В ответ на возмущение деда песнями Лазаря Владик говорил:
- Действительно, это не пение, а вытье собаки, которая еще не привыкла к цепи. Но пусть поет. Утешайся, лиска: свадьба близко - колбаски съешь.
Но порой возмущался и Владик:
- Брось ты, Лазарь, тянуть "лазаря"! Слушать тошно!
- Так ты не слушай, - отвечал спокойно Лазарь. - И что это за жизнь? За что же я боролся на воле? Здесь, брат, тюрьма, и я делаю, что хочу.
- Дуй, дуй, брат Лазарь! - то ли всерьез, то ли в шутку заступался за Лазаря Сымон Тургай. - Твое пение и твой голос такие, что слушаешь - и сердце замирает, и глаза на лоб лезут.
Возразить что-нибудь на это было трудно. Немного помолчав, казалось, только для того, чтобы перебороть свою обиду на людскую несправедливость, Лазарь с еще большим чувством пел:
О, ночь темна!
О, ночь глуха!
О, ночь последняя моя!
Я отдал все и кровью смыл
Позор, позор страны родной!
Лобанович не вмешивался в конфликт. Он сидел возле нар на казенном сеннике и писал письмо Сымону Тургаю.
С некоторого времени, находясь в одной камере, они начали писать друг другу письма, словно их разделяли целые сотни верст. Начало этой переписке положил Лобанович. Однажды он заметил - летом в жаркий день падает снег!
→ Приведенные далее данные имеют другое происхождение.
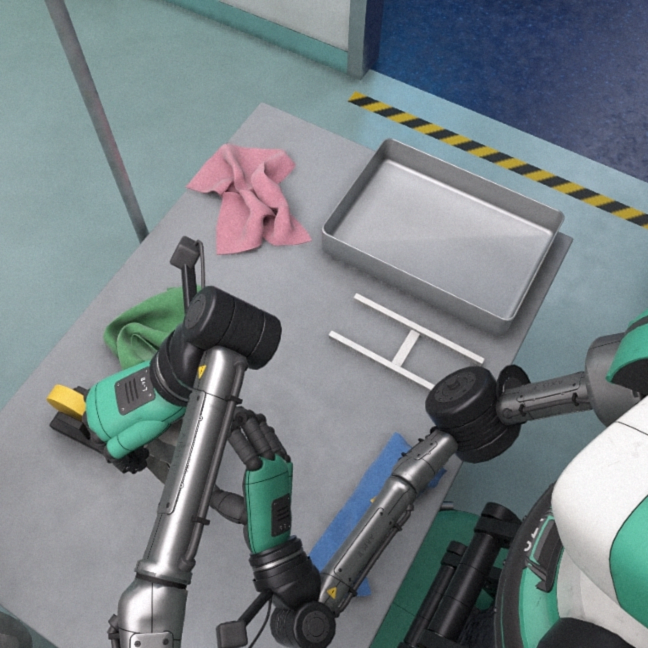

Это цвели тополи, и их белый пух плавал по ветру. Андрей, чтобы позабавить друга, писал:
"Дорогой мой Сымоне! Перемыкали мы и другую зиму. Вот сейчас выпустят нас на прогулку. Я покажу тебе интересное явление. В ясный летний день ты увидишь, как в воздухе кружатся снежинки. Упав где-нибудь возле стены на землю, они не растают на горячем солнце... Как живешь ты, мой дружок? О чем более всего думаешь? Напиши мне, будь добр. Крепко обнимаю тебя, целую. Мой адрес: седьмая камера, почтовый ящик - чемоданчик под нарами.
Навеки твой Андрей".
Закончив письмо, Андрей вложил его в конверт, надписал адрес и тайком подбросил письмо в чемодан Сымона, также стоявший под нарами.
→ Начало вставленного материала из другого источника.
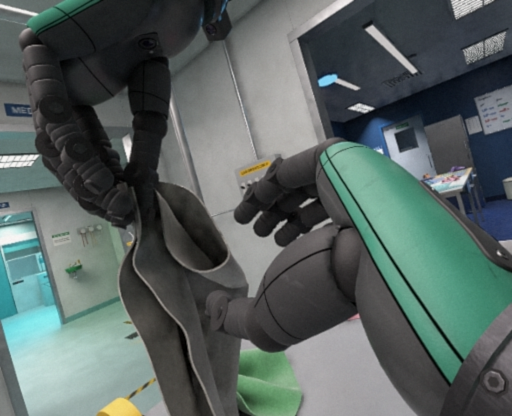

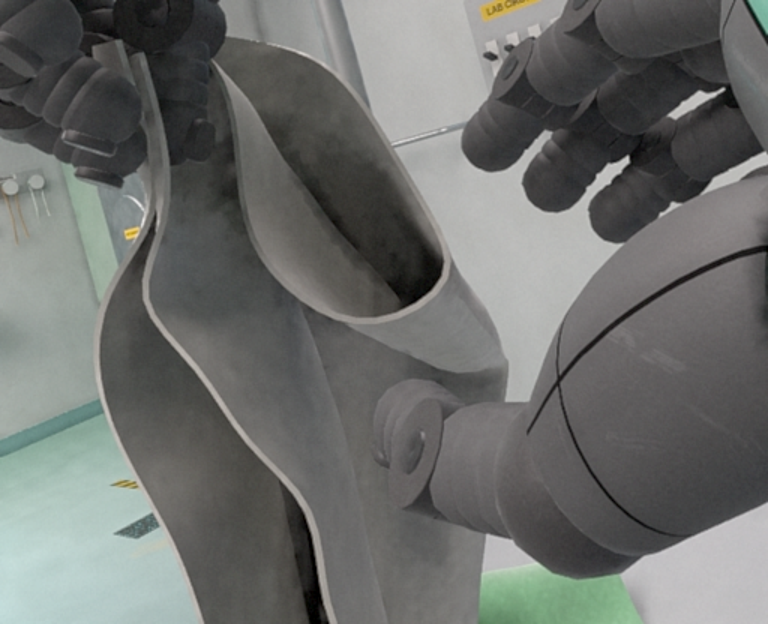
В тот же день Сымон, вытащив из-под нар чемоданчик, увидел письмо, прочитал его, ничего не сказал Андрею и сел отвечать нежданному-негаданному корреспонденту. Так и завязалась переписка.
- Надо на почту заглянуть. - И то один, то другой лез под нары и находил в чемоданчике письмо.
Однажды Сымон признался Андрею, кто писал воззвание к учителям: это был хорошо знакомый ему учитель по фамилии Жук. И вот что придумали друзья написать Жуку такое письмо, чтобы никто, кроме автора воззвания, не понял его смысла.
Одного тюремного рисовальщика друзья попросили нарисовать обычного черного жука, дать ему в лапку ручку с пером. Жук выводит слова: "Товарищи учителя!" В центре рисунка был изображен молодой человек, одетый так, как одевались летом сельские учителя. На плечах у него лежал огромный деревянный крест. Под бременем его человек согнулся, - сразу видно, что ему тяжело. Внизу, под рисунком, были написаны слова из пророка Исайи: "Той грехи наши понесе, и язвою его мы исцелихомся".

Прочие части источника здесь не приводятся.